Consumers may be relatively sanguine in part because U.S. wages, until the burst of inflation in the first quarter of this year, have modestly outpaced price increases since 1996. That followed more than two decades of generally declining real wages. Consumers “are happy to grumble about how little their pay increases are, but they’re not grumbling about losing money,” Goldstein said.

A feeling of prosperity probably has helped companies such as Continental Refrigeration Heating & Air in Culver City impose modest price increases without antagonizing consumers. Brad Freedman, the company’s sales manager, said costs for the air conditioners and heaters that his company buys from manufacturers have risen slightly, “and we’ve gone up our fraction to match.”

Those small price increases, he said, haven’t slowed business. “The general public seems to have more cash in its pocket, so it has less of an effect,” Freedman said.

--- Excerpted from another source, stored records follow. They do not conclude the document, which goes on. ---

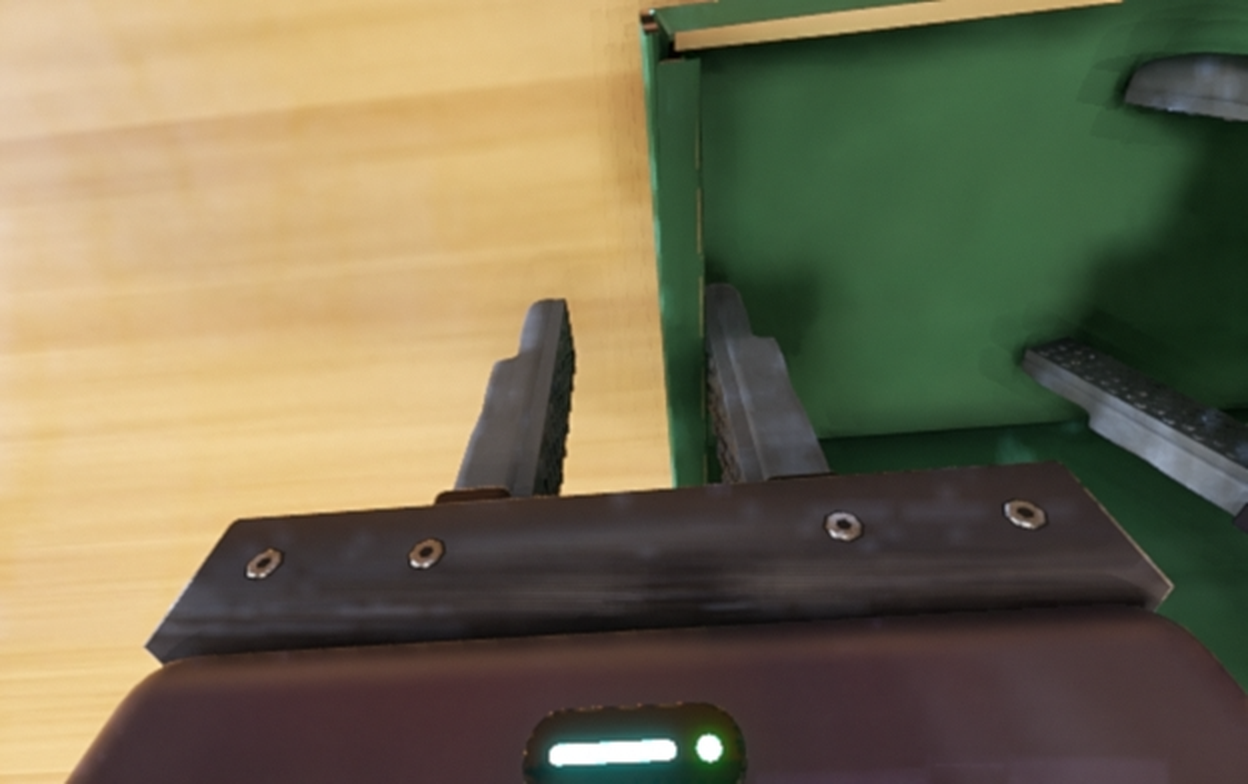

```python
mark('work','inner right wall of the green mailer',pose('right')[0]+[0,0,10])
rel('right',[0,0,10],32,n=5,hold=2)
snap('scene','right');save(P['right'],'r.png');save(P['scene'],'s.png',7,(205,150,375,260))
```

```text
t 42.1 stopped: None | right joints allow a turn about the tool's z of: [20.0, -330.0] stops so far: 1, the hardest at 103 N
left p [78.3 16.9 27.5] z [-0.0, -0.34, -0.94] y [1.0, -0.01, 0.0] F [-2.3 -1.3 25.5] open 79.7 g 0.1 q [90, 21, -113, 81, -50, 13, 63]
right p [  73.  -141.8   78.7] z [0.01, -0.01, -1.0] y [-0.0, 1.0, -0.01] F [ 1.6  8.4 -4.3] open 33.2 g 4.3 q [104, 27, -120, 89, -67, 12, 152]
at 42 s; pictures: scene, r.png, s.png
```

Another reason consumers may be laid-back about inflation, economists say, is that many people don’t remember, or weren’t around for, the devastating double-digit inflation of the 1970s, much of it driven by oil prices. Thus not even the recent reprise at the gasoline pumps has changed the thinking of consumers, who continue to buy large, fuel-thirsty vehicles at a rapid pace.

For people who make buying decisions for businesses, concern about inflation appears to have grown this year. Still, a new poll by the National Assn. of Purchasing Management showed that roughly three-quarters of the businesses it surveyed say they have passed along few, if any, increases to their customers.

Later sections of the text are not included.